Ich denke nicht, dass das an dem Schwierigkeitsgrad des Faches liegt, denn die meisten bestehen die Prüfungen, vielmehr finden viele Studierenden heraus, dass ein Philosophie-Studium für sie nichts ist, weil es an der Universität eine sehr theoretische Perspektive einnimmt, die nicht jedem gefällt. Mein Tipp gegen Theorie-Ärger: Sich zum Beispiel in einem Philosophie-Forum anmelden, kann man die theoretischen Grundlagen des Studiums sehr gut anwenden und dabei auch anderen Studenten bei der Klärung ihrer Frage helfen. Ein Philosophiestudium wird einem wahrscheinlich nicht die existentiellen Fragen des Lebens beantworten können, doch wer sich anstrengt, der kommt wohl im Regelfall gut durch und gewinnt insbesondere ein tieferes Verständnis für Argumentationen und Begründungen.

Bist Du mit Deiner Entscheidung glücklich oder bereust Du Deine Entscheidung?

Ich bin sehr froh darüber, dass ich das Studium angefangen habe. Ich hatte zunächst Angst vor Logik, letztendlich habe ich aber die Logik-Klausur mit 1,0 bestanden und die Arbeit mit Kalkülen hat mir Spaß gemacht. Ich hatte einen guten Dozenten und das Niveau war nicht so, dass nur Mathematikgenies einen Vorteil hatten. Jetzt, wo Logik bestanden ist, ist das Studium mit dem Deutsch-Unterricht zu vergleichen. Es geht um die begründete Analyse von Texten. Das macht mir viel Spaß. Außerdem würde ich es jedem Philosophiestudenten ans Herz legen, so oft wie möglich das erworbene theoretische Wissen auf Sachverhalte anzuwenden, die gesellschaftlich relevant sind. Der Vorwurf, dass die Philosophie nichts zur Lösung der gegenwärtigen gesellschaftlichen Verwerfungen beitragen könne, ist falsch. Ich nehme zum Beispiel die Möglichkeit wahr, auf Blogs eigene Artikel zu veröffentlichen und aktuelle Fragestellungen mit den Methoden der Philosophie zu beantworten. Vielleicht werde ich sogar promovieren, was ich zu Beginn des Studiums nicht gedacht hätte, weil ich in der Schule kein Überflieger war.

Du kennst ja bestimmt das Vorurteil, dass Philosophiestudenten für den Taxiführerschein studieren. Wie bereitest du dich auf das zukünftige Arbeitsleben vor?

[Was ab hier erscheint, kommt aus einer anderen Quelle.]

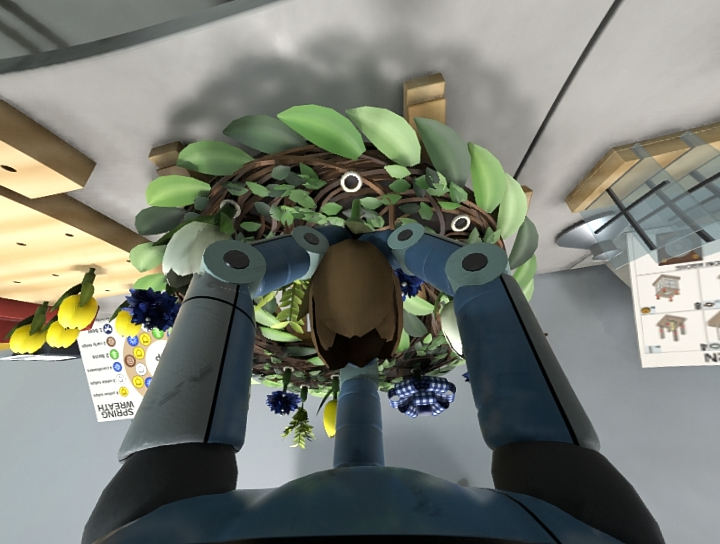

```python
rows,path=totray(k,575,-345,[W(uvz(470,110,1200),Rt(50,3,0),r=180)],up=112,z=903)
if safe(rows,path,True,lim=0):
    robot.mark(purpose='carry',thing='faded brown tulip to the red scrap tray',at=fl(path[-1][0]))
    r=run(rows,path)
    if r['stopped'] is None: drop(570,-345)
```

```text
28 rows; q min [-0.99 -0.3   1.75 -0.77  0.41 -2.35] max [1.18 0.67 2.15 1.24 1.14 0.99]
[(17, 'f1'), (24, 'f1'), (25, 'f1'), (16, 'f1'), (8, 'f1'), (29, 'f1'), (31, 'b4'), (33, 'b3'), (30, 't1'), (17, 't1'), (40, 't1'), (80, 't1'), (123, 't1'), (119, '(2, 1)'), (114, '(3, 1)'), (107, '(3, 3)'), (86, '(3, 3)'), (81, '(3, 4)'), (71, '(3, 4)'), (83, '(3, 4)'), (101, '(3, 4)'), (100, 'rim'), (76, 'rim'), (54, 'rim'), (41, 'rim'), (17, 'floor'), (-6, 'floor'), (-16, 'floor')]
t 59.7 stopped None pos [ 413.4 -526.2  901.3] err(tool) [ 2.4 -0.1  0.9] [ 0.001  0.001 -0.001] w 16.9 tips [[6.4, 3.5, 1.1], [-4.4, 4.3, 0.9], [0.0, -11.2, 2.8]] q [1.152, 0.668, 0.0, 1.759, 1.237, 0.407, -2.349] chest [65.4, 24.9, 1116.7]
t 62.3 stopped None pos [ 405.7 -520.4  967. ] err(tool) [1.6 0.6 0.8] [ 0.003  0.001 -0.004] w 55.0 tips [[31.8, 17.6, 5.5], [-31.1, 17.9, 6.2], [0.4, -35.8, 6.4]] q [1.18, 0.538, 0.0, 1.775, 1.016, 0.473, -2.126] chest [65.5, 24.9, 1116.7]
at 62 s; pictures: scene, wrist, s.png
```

Hast du Tipps, wie man sich schon während des Studiums eine berufliche Perspektive aufbauen kann?
Ich arbeite nebenbei in der Öffentlichkeitsarbeit an der Universität und möchte auch später im PR-Bereich arbeiten. Geld ist mir dabei nicht so wichtig. Viele studieren gleich auf Lehramt, einige wenige bleiben an der Uni. Das wäre nichts für mich, da ich kein guter Lehrer bin und gerne in Ruhe arbeite. Das Studium vermittelt hauptsächlich theoretische Kompetenzen und ist keine Berufsausbildung, aber wer das Studium gut abschließt und nebenbei Praktika absolviert, der hat oft auch als Quereinsteiger gute Chancen.